Will Peak Oil be Ignored in a Crisis?
Oil set new record prices every day last week, in both London and New York. It has settled back a little today, but most analysts see it continuing to rally. Commentators have pointed to the resumption of nuclear processing in Iran and the consequent sabre rattling as a key driver of the price
While tensions over Iran are an obvious threat to a tight market for crude oil (their production represents about 5% of the world’s output) there is a lot more going on besides. A graph published by the IEA tells a story all of its own. As we can see, demand is represented as exceeding supply.
There is an argument going on at econbrowser (when is there not, one wonders) about whether it makes sense to talk about demand exceeding supply. If we assume that living standards are to be kept as they are at present (Thgat is to say, no restrictions on fuel use by imposition) then it is perfectly possible to talk about demand, or need, being in excess of supply.
It’s a bit like saying that in the desert your demand for water exceeds the supply. In both cases demand must be brought to meet supply: In the desert you will eventually die of thirst and supply will actually exceed demand; in the oil market economies will atrophy until an equilibria is met, at a certain price.

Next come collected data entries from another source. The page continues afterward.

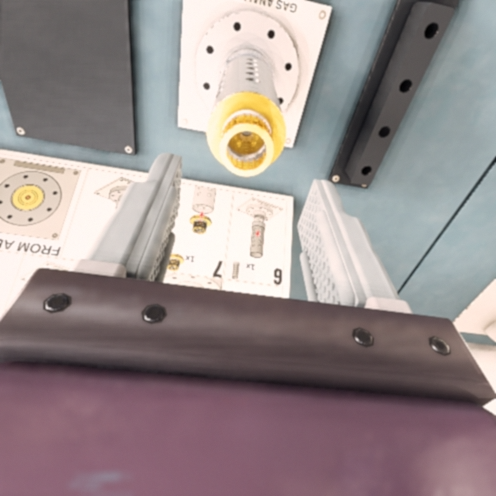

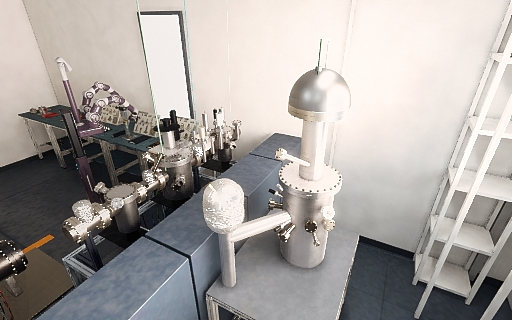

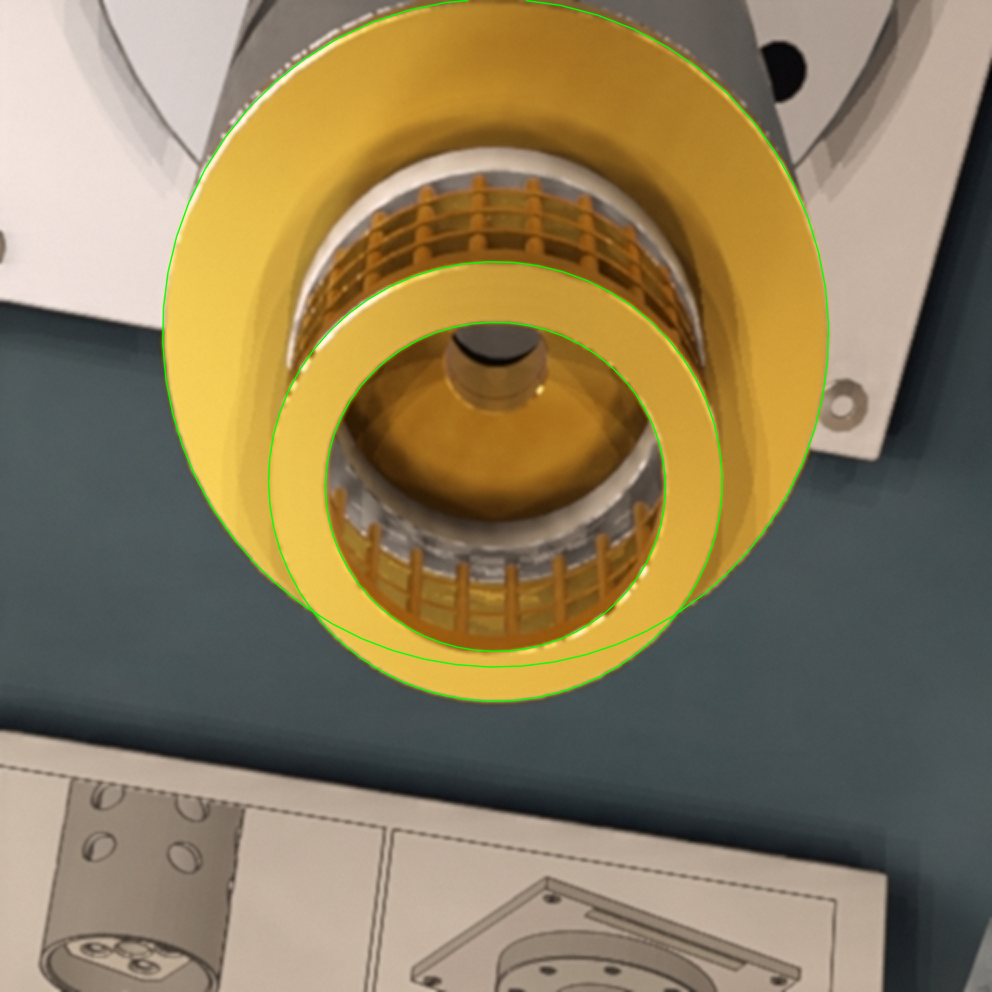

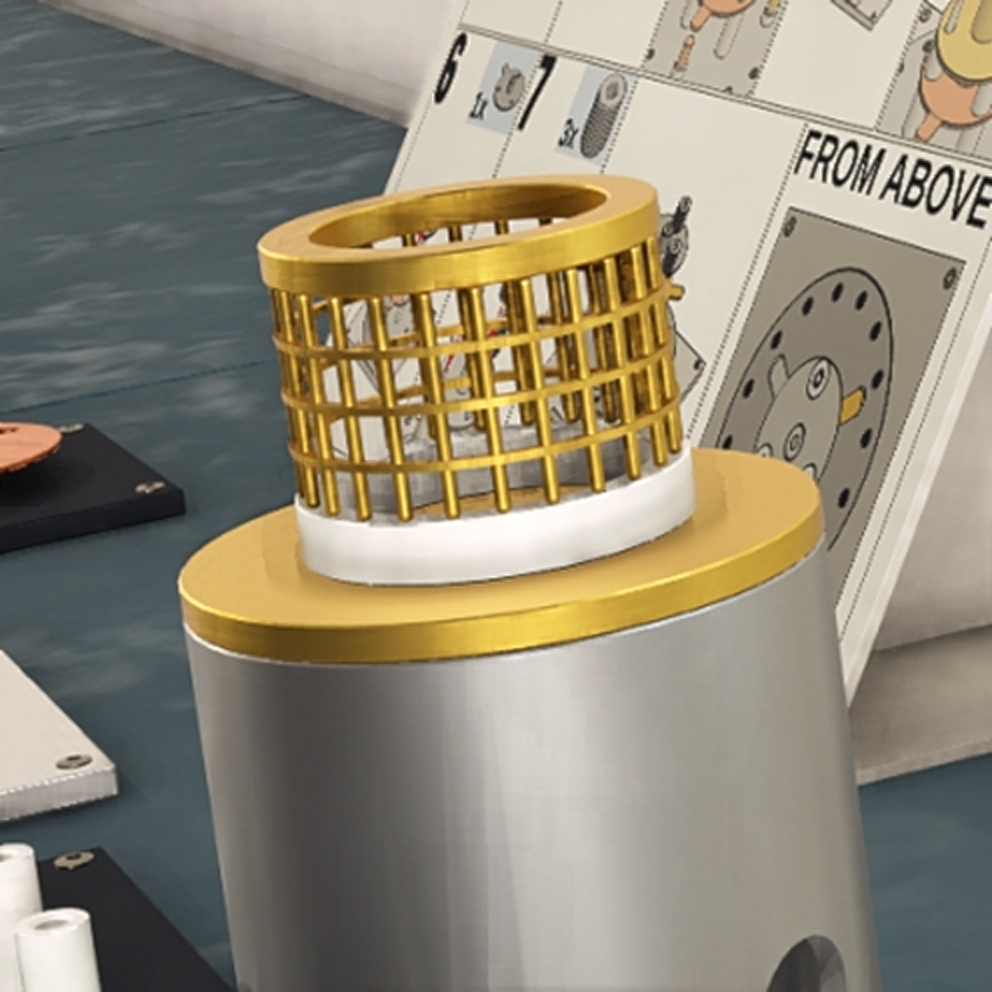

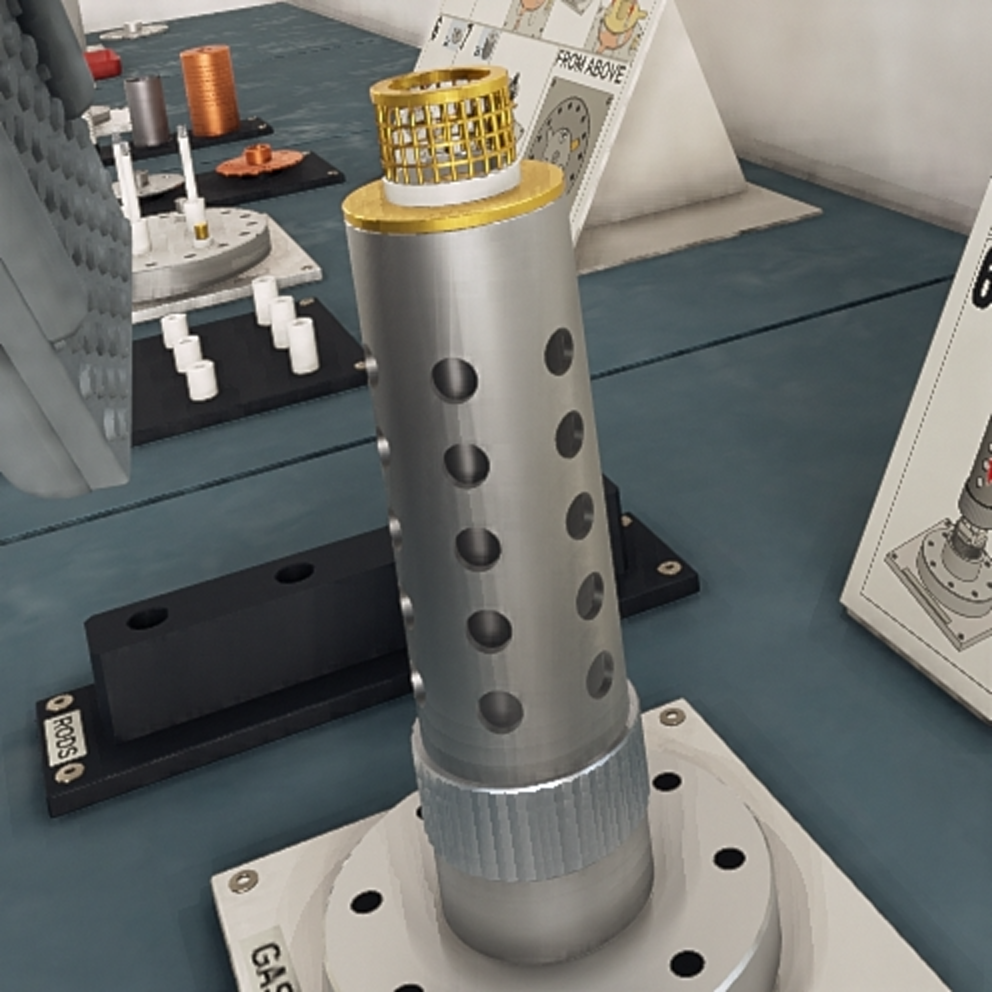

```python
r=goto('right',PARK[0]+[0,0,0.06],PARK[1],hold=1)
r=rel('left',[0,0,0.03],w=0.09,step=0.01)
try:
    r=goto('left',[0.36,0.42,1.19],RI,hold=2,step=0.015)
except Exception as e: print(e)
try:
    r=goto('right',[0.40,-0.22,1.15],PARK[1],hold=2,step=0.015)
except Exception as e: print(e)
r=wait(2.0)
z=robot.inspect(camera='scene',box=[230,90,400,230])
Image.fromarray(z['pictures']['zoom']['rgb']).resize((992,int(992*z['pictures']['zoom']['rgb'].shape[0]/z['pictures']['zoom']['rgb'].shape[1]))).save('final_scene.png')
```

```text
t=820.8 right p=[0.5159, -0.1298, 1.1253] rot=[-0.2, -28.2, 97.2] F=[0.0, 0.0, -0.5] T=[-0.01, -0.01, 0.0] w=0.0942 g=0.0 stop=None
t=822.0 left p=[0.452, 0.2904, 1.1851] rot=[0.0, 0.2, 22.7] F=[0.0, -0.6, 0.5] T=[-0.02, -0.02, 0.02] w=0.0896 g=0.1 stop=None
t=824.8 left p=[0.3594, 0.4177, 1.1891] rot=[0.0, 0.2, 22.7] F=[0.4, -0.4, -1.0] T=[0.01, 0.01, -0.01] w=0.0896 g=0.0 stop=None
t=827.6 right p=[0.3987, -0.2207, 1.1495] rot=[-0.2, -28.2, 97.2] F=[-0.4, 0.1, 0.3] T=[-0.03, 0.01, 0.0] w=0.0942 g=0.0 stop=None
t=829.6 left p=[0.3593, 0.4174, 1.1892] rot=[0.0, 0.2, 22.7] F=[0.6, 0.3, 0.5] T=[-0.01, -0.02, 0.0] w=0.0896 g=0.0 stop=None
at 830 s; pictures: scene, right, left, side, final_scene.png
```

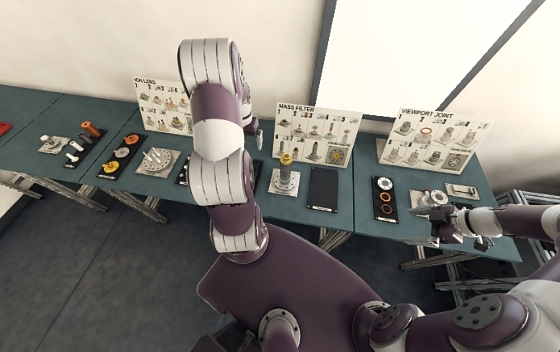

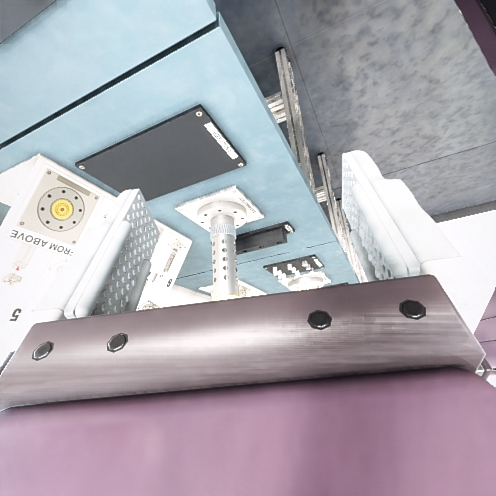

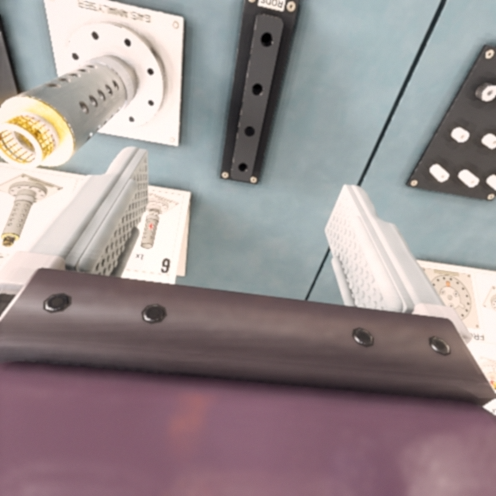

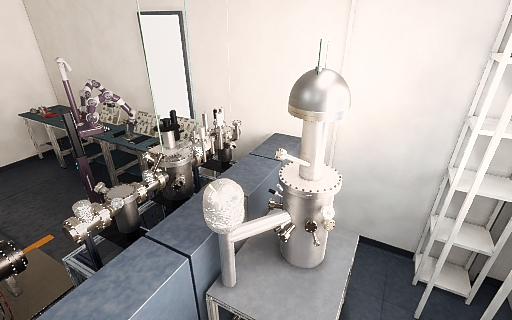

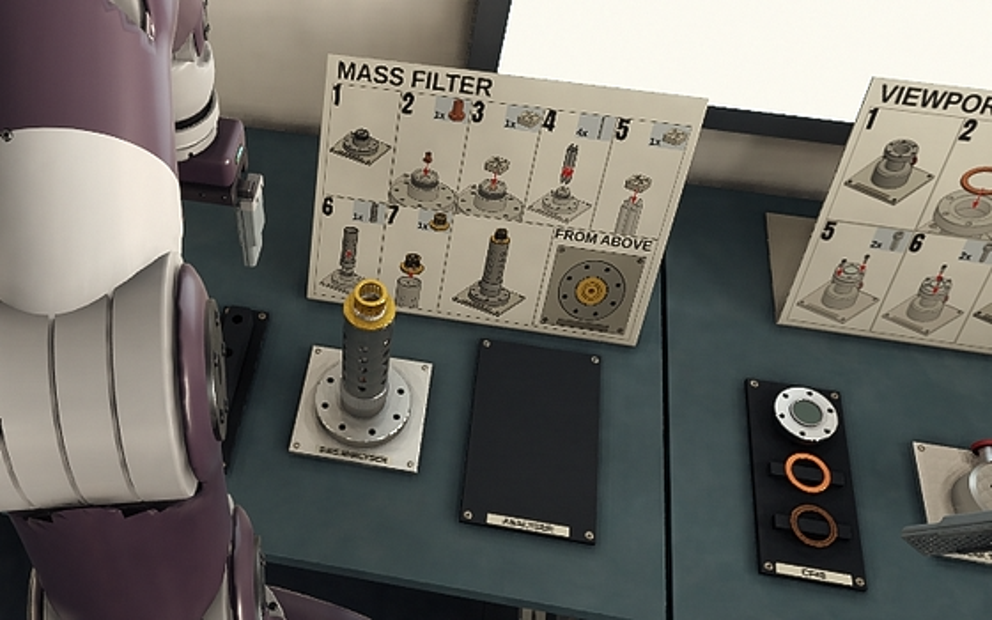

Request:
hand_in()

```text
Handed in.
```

But the oil market is very prone to sudden increases in price. While it might seem reasonable to assume that the orderly rise of prices will slowly whittle away demand until they match, all the evidence suggests that we are much more likely to experience periodic crises that result in very large increases in price.
The current run up in price, I believe, heralds the arrival of peak oil. Known rates of depletion, expected decline and the details of future projects all tend to suggest that we may never produce more oil than we do this year.
This will be doubly true if we experience serious political disturbances in one of the large exporters. The risks continue multiplying; Iraq, Iran, Saudi Arabia, Nigeria, the Caspian Basin. All teeter precariously close to chaos.
Here in New Zealand the Ministry of Economic Development released a report today about how to conserve oil in a hurry. It followed on from a report issued by the IEA to member countries on the same subject last year. They were quick to point out that the recommendations were contingency plans and that they didn’t in fact see any looming crises. That’s like acknowledging there’s an elephant in the living room, but denying that he is about to wreck up the place!
In any case, when the public hear the words ‘petrol rationing’ and ‘carless days’ on the radio before breakfast it seems likely that many would think the possibility not at all comforting.
So while we are experiencing demand that is not in fact being met by supply, it will likely be a non-linear, politically precipitated incident that pushes the market to begin demand destruction in earnest.
I think there is a real risk in this for those of us that have and will continue to publicise the concepts behind peak oil.
In the midst of an oil crisis the factors that are going to concern people are not going to be geological realities. People and governments are going to be fixated on what they can do to restore oil supplies. An insistence that we need to face up to oil depletion is not going to go down well. Don’t preach to the addict who's short of his fix. No one will thank you for pointing out that oil was going to run out whatever we do.
And, moreover, we may in fact find that oil depletion follows a path of periodic economic crises punctuated by mild recoveries. It is during these recoveries that the peak oil community will need to steel its resolve.
Peak oil will be the most important point in the long run down the back slope of Hubbert's curve, but we need to be prepared for a bumpy ride, in every sense. An understanding of oil depletion is vital for individuals and groups wishing to navigate the future, but don’t be surprised if the message is lost in the noise.